From: Larry Masinter <masinter@adobe.com>
Date: Mon, 28 Jan 2013 05:53:03 -0800
To: "www-tag@w3.org" <www-tag@w3.org>
Message-ID: <C68CB012D9182D408CED7B884F441D4D1E400E06AC@nambxv01a.corp.adobe.com>
In the heated debate about polyglot and also about DRM, there's a lurking question of scope of W3C and of the TAG that I think is the heart of the matter.


"On the open web ...  or inside closed systems and organizations? I don't see that the TAG has any duty to the latter, so it's an honest question."

I'd like to focus on this question, of whether the TAG and the W3C have any responsibility to address comments, requirements, use cases, to accept feedback that is only (or primarily) useful in "closed" systems, ranging across 'uses proprietary technology', 'open but spec not published by W3C' or 'only useful in controlled environments, and not the public web'.
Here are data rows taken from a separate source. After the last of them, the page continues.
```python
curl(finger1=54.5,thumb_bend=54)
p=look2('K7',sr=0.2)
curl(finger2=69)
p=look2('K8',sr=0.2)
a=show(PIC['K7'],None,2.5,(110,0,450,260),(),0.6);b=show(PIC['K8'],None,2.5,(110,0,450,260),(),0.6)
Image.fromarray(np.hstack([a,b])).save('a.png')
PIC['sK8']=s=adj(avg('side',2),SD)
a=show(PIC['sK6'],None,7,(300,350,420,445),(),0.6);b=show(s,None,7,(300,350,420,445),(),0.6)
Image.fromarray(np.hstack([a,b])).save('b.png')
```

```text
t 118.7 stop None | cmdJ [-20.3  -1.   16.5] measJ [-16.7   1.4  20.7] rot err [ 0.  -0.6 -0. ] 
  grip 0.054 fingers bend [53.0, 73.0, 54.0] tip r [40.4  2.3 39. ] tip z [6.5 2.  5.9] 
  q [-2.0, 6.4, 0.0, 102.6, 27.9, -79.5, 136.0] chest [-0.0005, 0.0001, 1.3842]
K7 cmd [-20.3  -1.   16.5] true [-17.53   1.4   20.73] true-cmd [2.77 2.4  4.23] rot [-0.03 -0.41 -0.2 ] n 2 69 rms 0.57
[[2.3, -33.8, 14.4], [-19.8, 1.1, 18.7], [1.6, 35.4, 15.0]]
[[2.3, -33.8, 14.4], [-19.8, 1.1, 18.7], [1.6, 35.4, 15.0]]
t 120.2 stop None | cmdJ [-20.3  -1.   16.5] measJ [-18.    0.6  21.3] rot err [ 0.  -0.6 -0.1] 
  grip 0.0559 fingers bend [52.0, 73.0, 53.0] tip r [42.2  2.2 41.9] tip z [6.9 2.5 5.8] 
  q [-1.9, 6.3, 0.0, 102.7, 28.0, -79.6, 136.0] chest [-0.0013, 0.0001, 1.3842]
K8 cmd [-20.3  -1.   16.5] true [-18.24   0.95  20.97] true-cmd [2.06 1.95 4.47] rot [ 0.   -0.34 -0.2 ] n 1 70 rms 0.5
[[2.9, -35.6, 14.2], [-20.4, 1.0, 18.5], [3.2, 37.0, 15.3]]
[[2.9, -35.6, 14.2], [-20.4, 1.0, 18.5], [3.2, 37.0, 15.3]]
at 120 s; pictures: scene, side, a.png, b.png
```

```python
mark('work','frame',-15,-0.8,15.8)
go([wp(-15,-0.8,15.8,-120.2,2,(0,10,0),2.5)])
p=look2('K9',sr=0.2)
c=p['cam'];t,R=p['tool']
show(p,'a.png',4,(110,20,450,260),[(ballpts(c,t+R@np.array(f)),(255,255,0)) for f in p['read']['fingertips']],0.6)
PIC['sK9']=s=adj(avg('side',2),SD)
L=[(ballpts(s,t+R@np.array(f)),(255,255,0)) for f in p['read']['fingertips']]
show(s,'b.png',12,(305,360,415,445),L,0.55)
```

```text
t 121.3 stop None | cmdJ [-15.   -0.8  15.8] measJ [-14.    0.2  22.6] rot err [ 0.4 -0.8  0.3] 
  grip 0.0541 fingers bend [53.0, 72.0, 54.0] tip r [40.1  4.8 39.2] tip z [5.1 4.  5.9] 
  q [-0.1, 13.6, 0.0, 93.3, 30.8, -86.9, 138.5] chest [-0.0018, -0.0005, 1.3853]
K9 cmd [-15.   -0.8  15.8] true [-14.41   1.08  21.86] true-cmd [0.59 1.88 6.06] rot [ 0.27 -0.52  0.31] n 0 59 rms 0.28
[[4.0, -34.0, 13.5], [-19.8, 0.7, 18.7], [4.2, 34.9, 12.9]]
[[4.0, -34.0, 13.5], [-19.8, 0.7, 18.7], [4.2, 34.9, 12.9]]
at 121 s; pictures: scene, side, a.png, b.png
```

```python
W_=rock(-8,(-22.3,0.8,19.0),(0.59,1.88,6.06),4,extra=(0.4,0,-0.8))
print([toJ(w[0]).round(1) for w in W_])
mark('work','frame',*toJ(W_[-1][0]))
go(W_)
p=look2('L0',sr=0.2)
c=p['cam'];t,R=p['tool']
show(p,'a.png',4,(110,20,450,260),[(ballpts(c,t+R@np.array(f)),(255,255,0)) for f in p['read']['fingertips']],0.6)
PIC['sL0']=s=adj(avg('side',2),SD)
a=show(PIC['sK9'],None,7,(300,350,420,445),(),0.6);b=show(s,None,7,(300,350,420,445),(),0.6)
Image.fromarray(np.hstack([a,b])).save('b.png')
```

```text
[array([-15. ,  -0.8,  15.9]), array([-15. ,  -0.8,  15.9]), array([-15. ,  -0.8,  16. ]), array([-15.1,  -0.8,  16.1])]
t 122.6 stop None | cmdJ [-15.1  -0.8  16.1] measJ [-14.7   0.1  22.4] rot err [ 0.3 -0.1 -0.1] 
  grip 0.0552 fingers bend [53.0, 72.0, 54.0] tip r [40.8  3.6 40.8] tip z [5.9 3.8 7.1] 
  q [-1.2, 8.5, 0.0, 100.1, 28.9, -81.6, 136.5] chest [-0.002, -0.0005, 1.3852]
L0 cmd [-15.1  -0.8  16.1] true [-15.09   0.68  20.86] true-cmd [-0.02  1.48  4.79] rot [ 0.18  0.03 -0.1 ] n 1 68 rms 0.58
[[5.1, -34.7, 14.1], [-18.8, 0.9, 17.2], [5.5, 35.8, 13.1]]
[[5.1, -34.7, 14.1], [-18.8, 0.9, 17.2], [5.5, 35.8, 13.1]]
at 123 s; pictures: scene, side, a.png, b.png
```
Personally, I think W3C members and the web community care about interoperability of the public web to closed systems, and that many of the Recommendations and Working groups in W3C are developing standards whose initial deployment is focused on closed systems.

I think getting agreement on scope is necessary and possibly sufficient to resolve the polyglot and DRM issues. Is it OK for W3C to publish a FPWD/Recommendation track document which has limited scope of applicability, as long as there are at least _some_ proponents in the W3C community?